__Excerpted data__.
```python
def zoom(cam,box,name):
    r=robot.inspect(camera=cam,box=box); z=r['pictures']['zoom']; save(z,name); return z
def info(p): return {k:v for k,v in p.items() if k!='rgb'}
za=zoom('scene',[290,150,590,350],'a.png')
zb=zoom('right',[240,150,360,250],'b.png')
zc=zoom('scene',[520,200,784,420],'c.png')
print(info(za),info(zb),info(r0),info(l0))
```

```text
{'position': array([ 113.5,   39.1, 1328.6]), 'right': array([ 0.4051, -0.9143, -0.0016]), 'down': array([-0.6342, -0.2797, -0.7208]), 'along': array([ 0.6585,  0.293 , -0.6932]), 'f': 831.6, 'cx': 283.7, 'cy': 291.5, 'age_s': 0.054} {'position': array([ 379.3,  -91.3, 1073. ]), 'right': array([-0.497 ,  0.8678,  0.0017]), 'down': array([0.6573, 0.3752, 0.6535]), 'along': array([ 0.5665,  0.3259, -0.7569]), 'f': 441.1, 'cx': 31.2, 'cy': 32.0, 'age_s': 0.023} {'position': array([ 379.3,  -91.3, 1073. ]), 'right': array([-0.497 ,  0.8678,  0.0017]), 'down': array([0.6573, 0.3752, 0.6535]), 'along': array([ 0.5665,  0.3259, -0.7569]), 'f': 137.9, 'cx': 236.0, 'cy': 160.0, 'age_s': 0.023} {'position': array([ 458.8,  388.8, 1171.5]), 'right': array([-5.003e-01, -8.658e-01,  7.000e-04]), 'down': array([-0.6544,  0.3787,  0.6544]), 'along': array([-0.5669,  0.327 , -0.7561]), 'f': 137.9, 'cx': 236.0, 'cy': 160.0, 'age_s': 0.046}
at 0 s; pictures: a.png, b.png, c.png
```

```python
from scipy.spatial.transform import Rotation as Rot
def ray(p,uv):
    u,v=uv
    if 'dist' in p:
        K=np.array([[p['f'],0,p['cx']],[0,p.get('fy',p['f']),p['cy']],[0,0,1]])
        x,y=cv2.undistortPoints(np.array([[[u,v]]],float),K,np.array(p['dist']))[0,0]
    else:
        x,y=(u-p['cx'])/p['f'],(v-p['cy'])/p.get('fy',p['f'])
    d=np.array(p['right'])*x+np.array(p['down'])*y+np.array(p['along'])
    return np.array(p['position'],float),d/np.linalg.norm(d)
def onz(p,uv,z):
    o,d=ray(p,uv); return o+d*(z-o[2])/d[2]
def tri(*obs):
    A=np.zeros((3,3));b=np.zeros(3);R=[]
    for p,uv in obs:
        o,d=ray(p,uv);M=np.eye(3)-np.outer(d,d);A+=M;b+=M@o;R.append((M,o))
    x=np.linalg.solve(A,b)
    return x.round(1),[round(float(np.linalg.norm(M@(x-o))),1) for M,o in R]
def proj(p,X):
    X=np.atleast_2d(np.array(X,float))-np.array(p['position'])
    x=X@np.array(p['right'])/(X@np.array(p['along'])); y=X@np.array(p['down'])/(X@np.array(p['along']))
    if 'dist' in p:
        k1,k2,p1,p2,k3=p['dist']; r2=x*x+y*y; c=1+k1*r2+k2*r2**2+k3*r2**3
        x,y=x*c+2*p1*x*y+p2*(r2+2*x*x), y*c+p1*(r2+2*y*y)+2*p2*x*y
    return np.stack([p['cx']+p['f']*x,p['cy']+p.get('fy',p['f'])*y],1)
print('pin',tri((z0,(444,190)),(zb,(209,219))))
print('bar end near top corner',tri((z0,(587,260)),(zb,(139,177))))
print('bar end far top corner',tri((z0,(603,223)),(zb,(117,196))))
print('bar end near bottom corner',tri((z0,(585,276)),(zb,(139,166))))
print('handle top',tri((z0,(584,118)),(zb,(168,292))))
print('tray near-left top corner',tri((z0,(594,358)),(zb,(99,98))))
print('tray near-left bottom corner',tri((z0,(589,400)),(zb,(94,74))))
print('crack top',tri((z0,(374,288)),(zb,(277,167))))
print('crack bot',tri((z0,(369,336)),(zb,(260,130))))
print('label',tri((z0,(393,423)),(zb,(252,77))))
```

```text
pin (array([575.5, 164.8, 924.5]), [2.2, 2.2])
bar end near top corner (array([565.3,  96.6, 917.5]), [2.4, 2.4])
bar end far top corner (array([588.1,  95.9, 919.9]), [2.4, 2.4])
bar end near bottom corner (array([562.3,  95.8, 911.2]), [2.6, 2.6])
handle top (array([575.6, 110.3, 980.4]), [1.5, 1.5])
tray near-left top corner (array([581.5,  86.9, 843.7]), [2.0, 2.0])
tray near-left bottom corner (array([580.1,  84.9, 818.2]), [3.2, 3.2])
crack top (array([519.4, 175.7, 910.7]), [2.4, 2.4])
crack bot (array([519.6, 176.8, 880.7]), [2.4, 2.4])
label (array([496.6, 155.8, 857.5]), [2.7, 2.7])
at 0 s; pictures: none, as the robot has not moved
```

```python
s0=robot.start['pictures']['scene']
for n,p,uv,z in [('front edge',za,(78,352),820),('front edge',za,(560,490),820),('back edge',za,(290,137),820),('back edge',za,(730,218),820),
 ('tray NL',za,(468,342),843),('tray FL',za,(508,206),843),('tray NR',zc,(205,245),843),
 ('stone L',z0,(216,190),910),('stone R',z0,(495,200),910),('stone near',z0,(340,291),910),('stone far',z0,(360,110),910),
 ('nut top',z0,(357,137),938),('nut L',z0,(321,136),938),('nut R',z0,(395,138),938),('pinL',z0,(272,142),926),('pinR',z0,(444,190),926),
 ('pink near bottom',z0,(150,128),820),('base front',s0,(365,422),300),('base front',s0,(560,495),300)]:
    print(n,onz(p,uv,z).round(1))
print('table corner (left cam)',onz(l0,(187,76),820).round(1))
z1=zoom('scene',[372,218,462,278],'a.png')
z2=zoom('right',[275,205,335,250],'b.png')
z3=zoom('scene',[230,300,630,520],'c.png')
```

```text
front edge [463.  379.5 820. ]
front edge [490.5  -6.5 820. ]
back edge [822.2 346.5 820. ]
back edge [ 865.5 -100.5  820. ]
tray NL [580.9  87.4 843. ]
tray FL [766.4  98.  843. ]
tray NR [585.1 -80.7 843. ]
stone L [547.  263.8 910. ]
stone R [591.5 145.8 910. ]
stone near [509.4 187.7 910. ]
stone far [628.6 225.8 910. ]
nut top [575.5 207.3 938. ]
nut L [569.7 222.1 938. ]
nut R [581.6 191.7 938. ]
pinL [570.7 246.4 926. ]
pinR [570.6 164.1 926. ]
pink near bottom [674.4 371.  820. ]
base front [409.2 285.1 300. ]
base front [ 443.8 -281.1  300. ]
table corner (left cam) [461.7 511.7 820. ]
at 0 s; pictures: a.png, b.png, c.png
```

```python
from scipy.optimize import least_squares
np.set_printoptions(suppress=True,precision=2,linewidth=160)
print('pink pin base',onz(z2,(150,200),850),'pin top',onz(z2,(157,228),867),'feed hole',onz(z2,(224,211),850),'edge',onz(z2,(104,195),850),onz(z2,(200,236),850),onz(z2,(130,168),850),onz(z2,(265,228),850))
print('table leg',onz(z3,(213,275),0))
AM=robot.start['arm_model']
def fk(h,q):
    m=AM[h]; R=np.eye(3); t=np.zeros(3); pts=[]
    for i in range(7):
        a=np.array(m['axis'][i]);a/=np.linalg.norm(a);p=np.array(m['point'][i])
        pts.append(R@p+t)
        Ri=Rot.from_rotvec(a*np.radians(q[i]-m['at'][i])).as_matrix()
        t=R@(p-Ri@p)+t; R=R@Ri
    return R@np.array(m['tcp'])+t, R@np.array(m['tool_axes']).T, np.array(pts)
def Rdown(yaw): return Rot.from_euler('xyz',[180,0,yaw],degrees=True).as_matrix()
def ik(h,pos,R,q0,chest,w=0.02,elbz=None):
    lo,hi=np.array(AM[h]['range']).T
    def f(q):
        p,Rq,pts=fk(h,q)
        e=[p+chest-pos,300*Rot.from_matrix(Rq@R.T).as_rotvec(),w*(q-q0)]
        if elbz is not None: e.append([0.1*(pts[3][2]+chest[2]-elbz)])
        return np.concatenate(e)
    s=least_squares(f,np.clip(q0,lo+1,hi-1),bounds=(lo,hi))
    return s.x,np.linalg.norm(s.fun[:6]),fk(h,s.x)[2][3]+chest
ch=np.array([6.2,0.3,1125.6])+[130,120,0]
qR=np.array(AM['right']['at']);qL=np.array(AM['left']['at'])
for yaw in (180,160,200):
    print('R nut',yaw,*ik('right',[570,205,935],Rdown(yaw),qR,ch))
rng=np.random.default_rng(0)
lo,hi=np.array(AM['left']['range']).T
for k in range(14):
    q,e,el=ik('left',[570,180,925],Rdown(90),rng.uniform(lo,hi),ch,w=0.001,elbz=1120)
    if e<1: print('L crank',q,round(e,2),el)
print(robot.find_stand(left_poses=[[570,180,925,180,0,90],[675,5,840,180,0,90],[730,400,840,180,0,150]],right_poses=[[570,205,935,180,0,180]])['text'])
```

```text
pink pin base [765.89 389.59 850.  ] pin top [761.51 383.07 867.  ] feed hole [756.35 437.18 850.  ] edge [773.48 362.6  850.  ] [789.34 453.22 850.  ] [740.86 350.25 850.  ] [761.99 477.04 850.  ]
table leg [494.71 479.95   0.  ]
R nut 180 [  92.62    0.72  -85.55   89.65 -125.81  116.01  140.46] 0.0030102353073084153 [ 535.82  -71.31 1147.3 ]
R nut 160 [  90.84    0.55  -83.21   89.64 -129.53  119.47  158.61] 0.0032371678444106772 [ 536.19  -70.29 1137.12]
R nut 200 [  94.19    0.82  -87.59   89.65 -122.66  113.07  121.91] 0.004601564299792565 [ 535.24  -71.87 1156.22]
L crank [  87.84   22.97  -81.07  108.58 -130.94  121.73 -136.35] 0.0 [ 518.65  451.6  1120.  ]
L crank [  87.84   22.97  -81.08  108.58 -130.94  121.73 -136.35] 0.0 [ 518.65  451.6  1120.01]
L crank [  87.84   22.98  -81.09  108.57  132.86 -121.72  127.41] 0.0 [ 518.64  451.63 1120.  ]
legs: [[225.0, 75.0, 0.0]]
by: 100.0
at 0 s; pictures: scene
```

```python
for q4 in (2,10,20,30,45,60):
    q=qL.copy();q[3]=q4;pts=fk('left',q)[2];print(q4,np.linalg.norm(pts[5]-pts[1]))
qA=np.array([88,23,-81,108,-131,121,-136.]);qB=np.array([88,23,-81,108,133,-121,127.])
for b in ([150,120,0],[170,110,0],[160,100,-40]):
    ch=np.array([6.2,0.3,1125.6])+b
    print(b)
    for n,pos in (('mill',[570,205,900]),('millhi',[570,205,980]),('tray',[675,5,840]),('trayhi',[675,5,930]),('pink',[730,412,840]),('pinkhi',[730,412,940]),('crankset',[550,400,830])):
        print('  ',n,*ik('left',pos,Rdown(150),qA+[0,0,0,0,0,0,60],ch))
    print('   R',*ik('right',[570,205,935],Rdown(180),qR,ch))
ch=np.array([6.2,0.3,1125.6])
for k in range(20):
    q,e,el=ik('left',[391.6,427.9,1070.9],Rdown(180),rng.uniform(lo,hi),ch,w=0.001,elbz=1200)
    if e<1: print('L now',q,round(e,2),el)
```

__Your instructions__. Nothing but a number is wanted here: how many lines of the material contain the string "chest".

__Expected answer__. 4